SAN FRANCISCO (GenomeWeb) – Foundation Medicine said today that it will have a laboratory compliant with the US Food and Drug Administration's quality system regulation up and running this year as it prepares for increased FDA oversight of laboratory-developed tests.
During a presentation at the JP Morgan conference held here, Foundation Medicine CEO Michael Pellini discussed the company's work with regulators and a recently launched second iteration of its physician portal, Interactive Cancer Explorer 2.
In addition, he said that in the first part of 2015, the company will publish a clinical validation study for FoundationOne Heme, its next-generation sequencing-based test for blood cancers. FoundationOne Heme has a sensitivity of 99 percent and a specificity of 95 percent with a turnaround time of 15 to 18 days.
To date, Foundation Medicine has reported approximately 35,000 tests, including both FoundationOne and FoundationOne Heme, of which 82 percent have a clinically relevant finding, Pellini said.
Foundation's market includes six broad categories: stage four non-small cell lung cancer; rare or uncommon tumors; patients that have exhausted guideline-driven testing and therapies; highly aggressive tumors; cancers of unknown primary origin; and cancers for which there is limited tissue available. Pellini estimated that in the US, the potential market is 1 million patients per year for FoundationOne and 1.1 million including FoundationOne Heme. In the near term, with more positive coverage decisions, he said that would be expanded to 2 million patients per year and eventually to 13 million patients annually in the US as genomic profiling moves to become the standard for all cancer patients.
Last year, Foundation Medicine said that it was building a laboratory to meet FDA quality system regulations as part of its agreement with Clovis Oncology to develop a multi-gene NGS-based companion diagnostic test.
Pellini said today that the laboratory would be up and running this year, and that it would further help differentiate the company, especially as the FDA moves toward increased oversight and regulation. He added that the company is working with FDA "to help them understand and think about how they can develop new guidelines."
As he has previously said, Pellini said that the company welcomes FDA regulation. He added that Foundation plans to bring FoundationOne and FoundationOne Heme through FDA clearance.
"We have a voice at the table [that is] crafting reasonable, appropriate policies to ensure high-quality testing," Chief Medical Officer Vincent Miller said during a Q&A discussion following the presentation.
An increasingly important part of Foundation's business is the data it is collecting in its Foundation Core. "Every test is fed into this and it will be a critical long-term differentiator," Pellini said.

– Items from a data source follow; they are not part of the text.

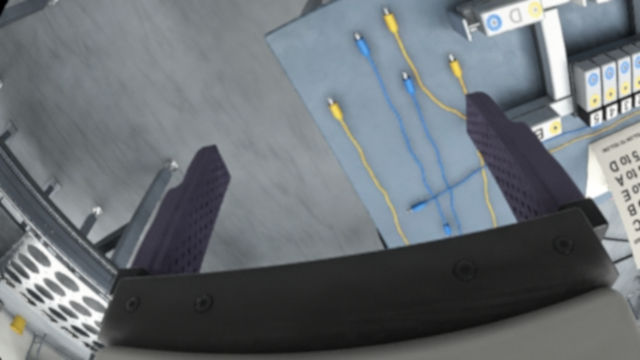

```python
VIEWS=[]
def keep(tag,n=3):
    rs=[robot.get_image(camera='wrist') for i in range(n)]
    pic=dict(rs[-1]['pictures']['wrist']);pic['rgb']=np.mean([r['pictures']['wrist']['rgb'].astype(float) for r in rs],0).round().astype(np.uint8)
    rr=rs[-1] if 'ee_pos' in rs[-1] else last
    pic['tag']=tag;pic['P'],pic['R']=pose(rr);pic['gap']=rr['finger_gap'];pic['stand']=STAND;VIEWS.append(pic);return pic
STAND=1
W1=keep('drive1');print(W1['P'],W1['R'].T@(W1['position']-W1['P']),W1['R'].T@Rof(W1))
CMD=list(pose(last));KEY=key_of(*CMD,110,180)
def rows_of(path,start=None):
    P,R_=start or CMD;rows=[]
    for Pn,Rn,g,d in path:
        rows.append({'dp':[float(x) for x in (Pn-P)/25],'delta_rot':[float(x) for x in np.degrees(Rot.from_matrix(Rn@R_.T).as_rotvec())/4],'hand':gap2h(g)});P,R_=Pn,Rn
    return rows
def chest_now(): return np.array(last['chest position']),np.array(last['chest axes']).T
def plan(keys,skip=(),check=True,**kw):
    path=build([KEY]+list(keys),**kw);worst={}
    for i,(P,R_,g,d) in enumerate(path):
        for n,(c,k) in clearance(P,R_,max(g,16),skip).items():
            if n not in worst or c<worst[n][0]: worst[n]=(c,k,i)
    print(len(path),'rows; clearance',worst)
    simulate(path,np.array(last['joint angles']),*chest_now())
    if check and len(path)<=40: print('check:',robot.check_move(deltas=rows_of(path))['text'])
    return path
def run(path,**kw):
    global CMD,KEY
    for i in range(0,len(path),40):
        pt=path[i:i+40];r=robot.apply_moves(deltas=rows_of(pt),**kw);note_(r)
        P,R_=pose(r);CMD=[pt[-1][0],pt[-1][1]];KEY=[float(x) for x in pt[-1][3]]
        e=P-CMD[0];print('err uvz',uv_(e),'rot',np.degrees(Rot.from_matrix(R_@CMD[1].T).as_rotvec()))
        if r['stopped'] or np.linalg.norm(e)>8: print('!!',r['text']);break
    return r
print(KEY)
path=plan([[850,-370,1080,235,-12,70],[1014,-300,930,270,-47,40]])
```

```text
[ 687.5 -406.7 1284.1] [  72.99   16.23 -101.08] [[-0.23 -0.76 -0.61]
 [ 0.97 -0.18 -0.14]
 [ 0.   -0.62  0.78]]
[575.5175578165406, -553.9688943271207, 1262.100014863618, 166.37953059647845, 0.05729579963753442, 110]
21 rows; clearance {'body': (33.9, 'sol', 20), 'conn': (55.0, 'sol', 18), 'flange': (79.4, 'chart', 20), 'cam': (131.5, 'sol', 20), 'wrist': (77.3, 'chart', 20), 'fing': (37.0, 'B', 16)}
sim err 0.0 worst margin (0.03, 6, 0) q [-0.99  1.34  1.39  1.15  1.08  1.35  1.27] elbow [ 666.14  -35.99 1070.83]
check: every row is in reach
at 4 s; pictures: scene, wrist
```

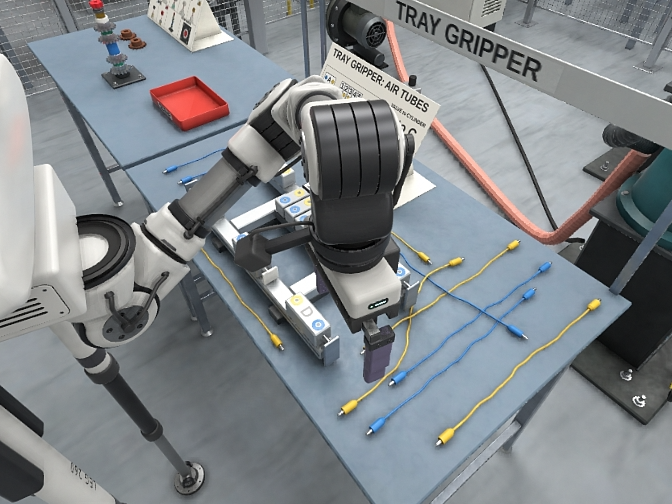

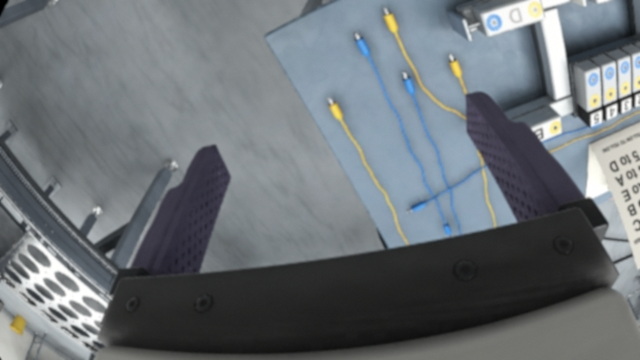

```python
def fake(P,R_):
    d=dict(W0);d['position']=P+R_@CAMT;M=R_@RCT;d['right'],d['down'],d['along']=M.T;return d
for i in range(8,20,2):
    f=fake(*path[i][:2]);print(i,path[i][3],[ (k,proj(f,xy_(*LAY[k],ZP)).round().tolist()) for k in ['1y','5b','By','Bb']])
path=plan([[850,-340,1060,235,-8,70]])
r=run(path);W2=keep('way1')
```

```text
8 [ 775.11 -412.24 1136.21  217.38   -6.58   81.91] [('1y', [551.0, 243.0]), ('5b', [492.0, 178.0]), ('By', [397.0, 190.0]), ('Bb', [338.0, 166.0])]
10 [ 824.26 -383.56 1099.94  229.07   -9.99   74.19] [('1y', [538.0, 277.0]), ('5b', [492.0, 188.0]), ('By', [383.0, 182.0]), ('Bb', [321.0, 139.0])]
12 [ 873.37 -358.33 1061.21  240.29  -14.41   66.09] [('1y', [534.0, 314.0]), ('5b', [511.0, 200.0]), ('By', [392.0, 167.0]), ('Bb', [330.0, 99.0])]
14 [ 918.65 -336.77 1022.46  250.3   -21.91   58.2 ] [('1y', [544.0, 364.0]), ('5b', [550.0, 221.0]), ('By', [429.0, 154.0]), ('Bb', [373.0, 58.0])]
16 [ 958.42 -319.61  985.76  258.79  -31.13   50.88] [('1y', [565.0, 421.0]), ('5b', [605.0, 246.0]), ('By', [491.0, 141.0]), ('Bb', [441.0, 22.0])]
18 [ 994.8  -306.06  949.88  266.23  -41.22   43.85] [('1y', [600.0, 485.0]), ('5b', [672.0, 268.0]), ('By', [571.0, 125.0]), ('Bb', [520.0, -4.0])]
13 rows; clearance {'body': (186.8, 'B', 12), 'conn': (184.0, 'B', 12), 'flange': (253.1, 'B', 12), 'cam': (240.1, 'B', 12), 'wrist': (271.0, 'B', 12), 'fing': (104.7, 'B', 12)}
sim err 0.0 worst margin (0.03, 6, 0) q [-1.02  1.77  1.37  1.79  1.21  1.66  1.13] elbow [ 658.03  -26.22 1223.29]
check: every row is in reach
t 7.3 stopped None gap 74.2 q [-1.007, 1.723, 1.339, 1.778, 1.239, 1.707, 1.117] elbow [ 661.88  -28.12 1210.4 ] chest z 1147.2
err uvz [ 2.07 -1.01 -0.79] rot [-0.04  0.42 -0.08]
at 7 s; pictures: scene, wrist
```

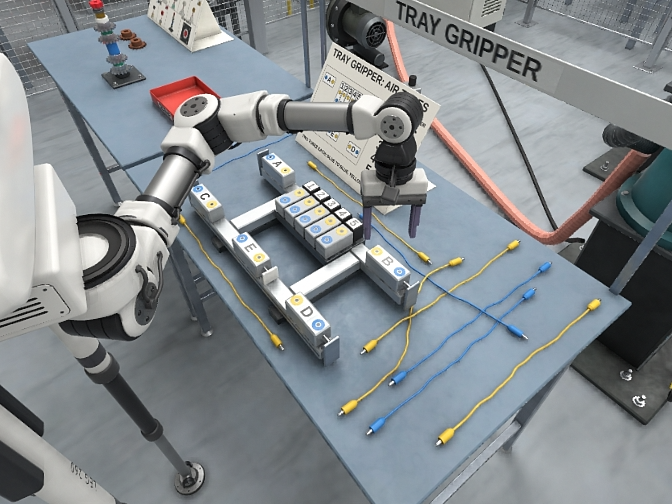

The company is leveraging this core to develop products, such as the Interactive Cancer Explorer, that oncologists can use to analyze data and make more informed treatment decisions.
Late in the fourth quarter, Foundation Medicine launched a second iteration of that physician portal, known as ICE2, Pellini said.
The goal of ICE2 is to make it easier for oncologists to track their patients that have received testing from Foundation and to facilitate communication and HIPAA-compliant sharing of data between oncologists.
For instance, one feature of ICE2 is that when an oncologist opens a specific patient's report, on the bottom right hand corner is a notice indicating how many other practitioners in the Foundation network have patients with a similar genomic profile. The oncologist is then able to automatically generate emails to those other physicians and within 72 hours, if those other physicians have previously agreed to it, the oncologist will receive a response back that includes data on the genomic profile, as well as contact information for that practitioner.
"One of physicians' greatest challenges is knowing how to treat a patient with something they haven't seen before," Pellini said. ICE2 will facilitate sharing between oncologists, which will be especially important for those rare tumor types or difficult-to-treat patients. ICE2 will enable physicians to discuss treatment options for specific alterations.
Foundation is also looking to expand on its ability to track patient outcomes. Currently, several hundred patients are part of Foundation's registry to track outcomes. In the future, Foundation will expand on this registry and also utilize its existing partnerships with Cancer Outcomes Tracking and Analysis and Flatiron Health to analyze outcome and cost data and to tap into data from electronic medical records.
Pellini said that a third version of ICE will enable oncologists to search Foundation Core to see in real time how patients are being treated and how they are responding.
Right now, ICE is available only to Foundation Medicine clients and access is included in the cost of testing, but Pellini said that the company has been discussing the potential of making ICE more broadly available outside of the firm's client base. However, he added that the company has not decided on if or how it would commercialize such an offering.
Earlier this week, Foundation Medicine announced a collaboration with Roche, which will invest up to $1.2 billion and acquire a majority stake in Foundation. During his presentation today, Pellini reiterated previous comments that the collaboration would not shift Foundation's focus, but simply serve to accelerate it, as the firm looks to move into the realm of liquid biopsies and cancer immunotherapy diagnostics.